Parents, please note - make sure that your teenage children get adequate sleep daily, for a new study has claimed sleep deficiency could affect their brains later in life.

Researchers at the University of Wisconsin-Madison have carried out the study and found that sleep-deprived teenagers are at risk of long-term damage to wiring of their brains, the ’Daily Mail’ reported.

They found that short-term sleep restriction prevents the balanced growth and depletion of brain synapses, which are the connections between nerve cells where communication occurs.

“One possible implication of our study is that if you lose too much sleep during adolescence, especially chronically, there may be lasting consequences in terms of the wiring of the brain,” said lead researcher Dr Chiara Cirelli.

Mental illnesses such as schizophrenia tend to start during adolescence but the exact reasons remain unclear, say the researchers.

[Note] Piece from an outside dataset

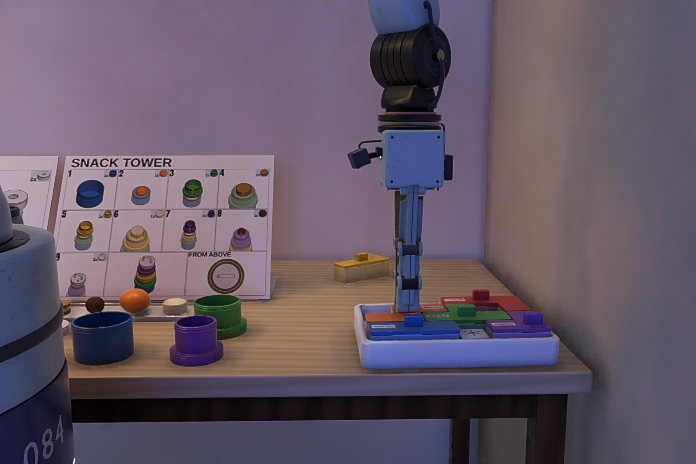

“Adolescence is a sensitive period of development during which the brain changes dramatically. There is a massive remodelling of nerve circuits, with many new synapses formed and then eliminated,” she said.

For their study, the researchers analysed the brains of mice. They wanted to see how alterations to the sleep-wake cycle affected the anatomy of the developing adolescent brain in the animals.

Using a two-photon microscope, the researchers indirectly followed the growth and retraction of synapses by counting dendritic spines, the elongated structures that contain synapses and thus allow brain cells to receive impulses from other brain cells.

They compared adolescent mice that for eight to 10 hours were spontaneously awake, allowed to sleep or forced to stay awake. The live images showed that being asleep or awake made a difference in the dynamic adolescent mouse brain - the overall density of dendritic spines fell during sleep and rose during spontaneous or forced wakefulness.

“These results using acute manipulations of just eight to 10 hours show that the time spent asleep or awake affects how many synapses are being formed or removed in the adolescent brain,” Prof Cirelli said.

She added: “The important next question is what happens with chronic sleep restriction, a condition that many adolescents are often experiencing. It could be that the changes are benign, temporary and reversible or there could be lasting consequences for brain maturation and functioning.”

The findings have been published in the latest edition of the ‘Nature Neuroscience’ journal.